SHANGHAI: China’s yuan rose to a more than three-week high against the dollar on Monday, benefiting from Federal Reserve Chair Jerome Powell’s dovish stance on policy.
The dollar fell as Powell’s comments indicated policymakers were in no hurry to exit stimulus and move towards raising rates.
Traders said the pace at which the Fed tapers its bond purchases will be the main factor in the dollar’s trend against major currencies. Markets will next look to US job reports due later this week and the Fed’s September meeting for more clues on when it will begin to wind down pandemic-era stimulus.
Prior to market opening, the People’s Bank of China (PBOC) set the midpoint rate at 6.4677 per dollar, 186 pips or 0.29% firmer than the previous fix of 6.4863, the strongest since Aug. 6.
In the spot market, onshore yuan opened at 6.4650 per dollar and rose to a high of 6.4640 at one point, the loftiest level since Aug. 6. By midday, it was changing hands at 6.4680, 31 pips firmer than the previous late session.
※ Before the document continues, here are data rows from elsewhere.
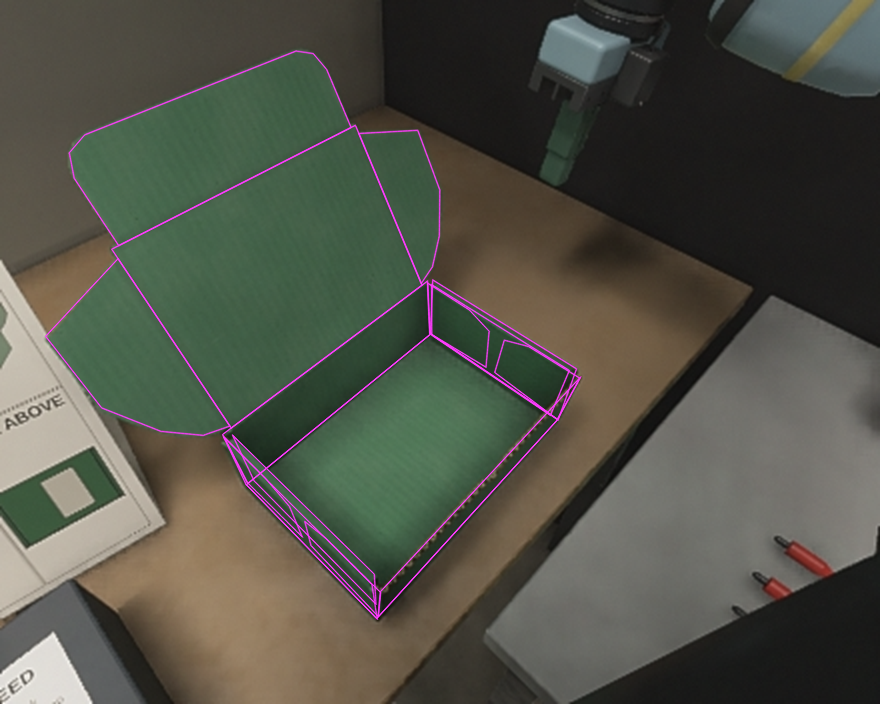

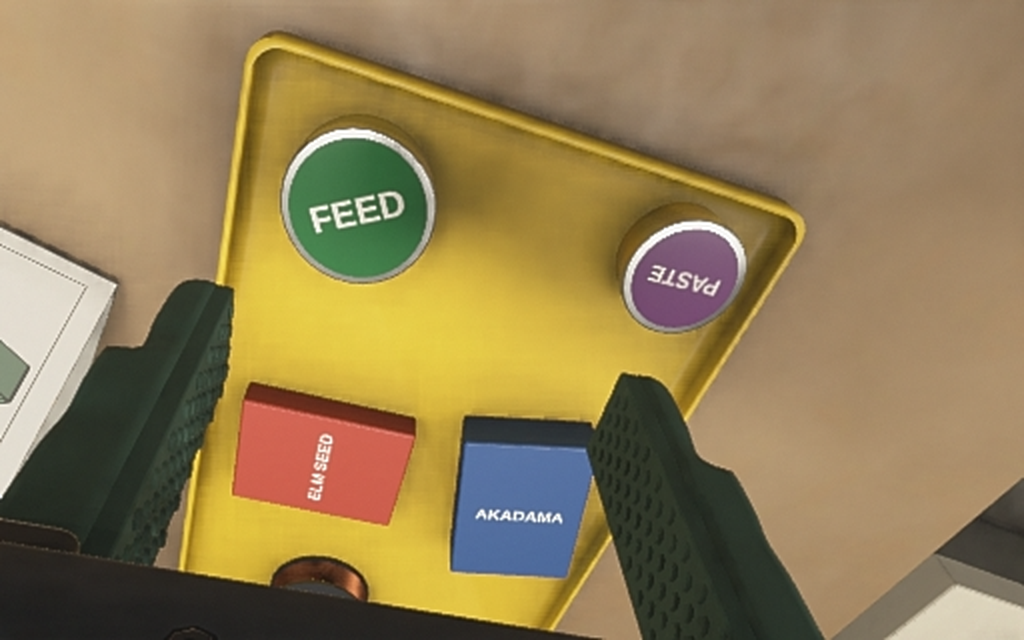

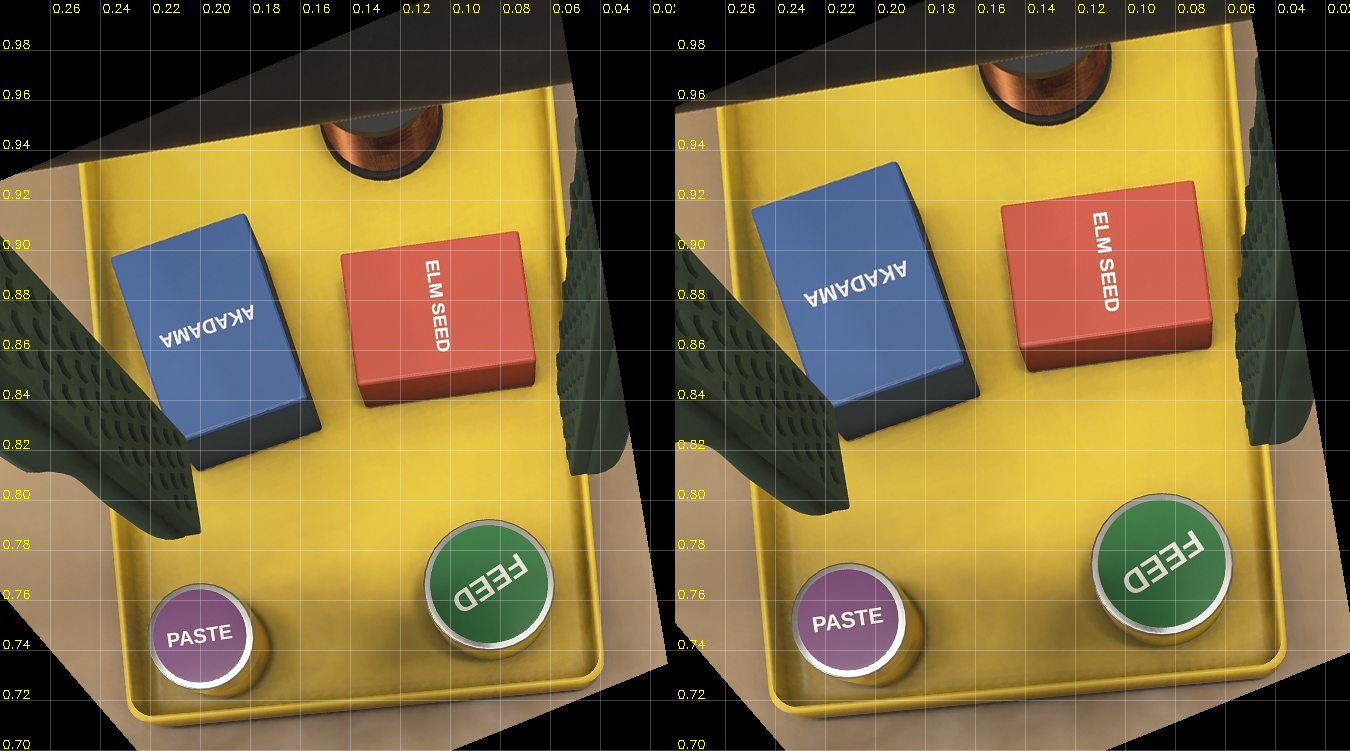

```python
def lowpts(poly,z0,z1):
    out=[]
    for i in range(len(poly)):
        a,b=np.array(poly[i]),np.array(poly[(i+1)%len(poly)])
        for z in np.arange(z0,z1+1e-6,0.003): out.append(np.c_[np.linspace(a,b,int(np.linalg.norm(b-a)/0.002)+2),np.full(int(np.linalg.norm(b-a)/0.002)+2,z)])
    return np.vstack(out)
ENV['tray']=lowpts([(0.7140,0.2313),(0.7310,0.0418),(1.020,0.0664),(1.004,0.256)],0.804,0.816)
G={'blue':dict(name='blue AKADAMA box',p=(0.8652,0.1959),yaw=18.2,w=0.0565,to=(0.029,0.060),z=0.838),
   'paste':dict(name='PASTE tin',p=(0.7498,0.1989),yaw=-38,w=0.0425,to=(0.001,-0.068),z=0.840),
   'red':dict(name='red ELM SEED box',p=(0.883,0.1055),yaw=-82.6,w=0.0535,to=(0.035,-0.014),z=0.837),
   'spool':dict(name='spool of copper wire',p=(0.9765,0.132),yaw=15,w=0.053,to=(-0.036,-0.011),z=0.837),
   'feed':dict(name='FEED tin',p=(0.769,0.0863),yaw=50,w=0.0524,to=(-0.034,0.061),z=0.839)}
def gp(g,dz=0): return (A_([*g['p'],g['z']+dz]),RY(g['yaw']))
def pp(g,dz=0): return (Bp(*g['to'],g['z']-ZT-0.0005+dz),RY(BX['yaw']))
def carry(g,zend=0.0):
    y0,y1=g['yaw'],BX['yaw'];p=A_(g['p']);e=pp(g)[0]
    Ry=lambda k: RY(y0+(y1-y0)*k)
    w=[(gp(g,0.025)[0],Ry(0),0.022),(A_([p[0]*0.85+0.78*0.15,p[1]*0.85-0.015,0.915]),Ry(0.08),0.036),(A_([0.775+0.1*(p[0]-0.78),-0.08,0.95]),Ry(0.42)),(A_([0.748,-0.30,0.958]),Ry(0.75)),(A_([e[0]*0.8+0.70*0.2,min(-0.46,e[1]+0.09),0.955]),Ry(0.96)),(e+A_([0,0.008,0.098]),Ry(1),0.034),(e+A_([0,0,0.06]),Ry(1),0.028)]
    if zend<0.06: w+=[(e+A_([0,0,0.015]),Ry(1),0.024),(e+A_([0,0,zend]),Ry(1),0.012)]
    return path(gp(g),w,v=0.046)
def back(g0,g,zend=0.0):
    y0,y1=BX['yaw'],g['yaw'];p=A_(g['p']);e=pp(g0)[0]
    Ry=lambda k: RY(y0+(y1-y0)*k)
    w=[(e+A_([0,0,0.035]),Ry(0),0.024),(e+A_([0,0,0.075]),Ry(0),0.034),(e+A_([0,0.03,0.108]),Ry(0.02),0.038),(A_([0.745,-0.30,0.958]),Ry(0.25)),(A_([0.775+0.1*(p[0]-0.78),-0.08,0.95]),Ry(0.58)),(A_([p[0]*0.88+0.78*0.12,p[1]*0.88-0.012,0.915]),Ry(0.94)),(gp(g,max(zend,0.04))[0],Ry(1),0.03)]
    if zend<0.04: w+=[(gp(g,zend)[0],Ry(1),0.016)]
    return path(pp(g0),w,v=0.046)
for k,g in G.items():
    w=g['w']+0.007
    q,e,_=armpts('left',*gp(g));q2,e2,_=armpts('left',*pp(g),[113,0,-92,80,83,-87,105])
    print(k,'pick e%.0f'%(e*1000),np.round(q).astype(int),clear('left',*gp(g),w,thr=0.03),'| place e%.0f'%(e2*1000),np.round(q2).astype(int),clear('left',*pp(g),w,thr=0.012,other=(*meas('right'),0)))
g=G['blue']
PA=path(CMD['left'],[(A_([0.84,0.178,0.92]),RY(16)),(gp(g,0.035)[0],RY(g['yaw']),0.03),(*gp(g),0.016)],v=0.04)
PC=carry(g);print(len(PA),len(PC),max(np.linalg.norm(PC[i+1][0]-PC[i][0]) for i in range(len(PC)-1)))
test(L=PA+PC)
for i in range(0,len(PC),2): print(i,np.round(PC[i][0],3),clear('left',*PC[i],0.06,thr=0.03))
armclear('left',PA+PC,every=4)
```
Gains in the yuan were largely in reaction to a softer dollar, but many traders and analysts expect yuan strength to be short-lived.
“Improving risk appetite supported the yuan, but economic fundamentals are unlikely to push the yuan to the highs hit in May,” said Li Liuyang, chief currency analyst at China Merchants Bank.
“The yuan’s depreciation risks are greater than appreciation risks,” he added, noting that the Fed and PBOC’s divergent positions on policy could cause the yuan’s premium to shrink and lead to capital outflow.
Markets expect the PBOC to roll out more easing measures and cut the amount of cash banks must hold as reserves later this year to bolster the economy, which has recently shown signs of losing steam as it deals with new COVID-19 restrictions.
“As the Fed shows no urgency for monetary policy tightening, the PBOC should gain more leeway in its monetary policy based on domestic macro dynamics, which have been losing momentum lately,” said Ken Cheung, chief Asian FX strategist at Mizuho Bank.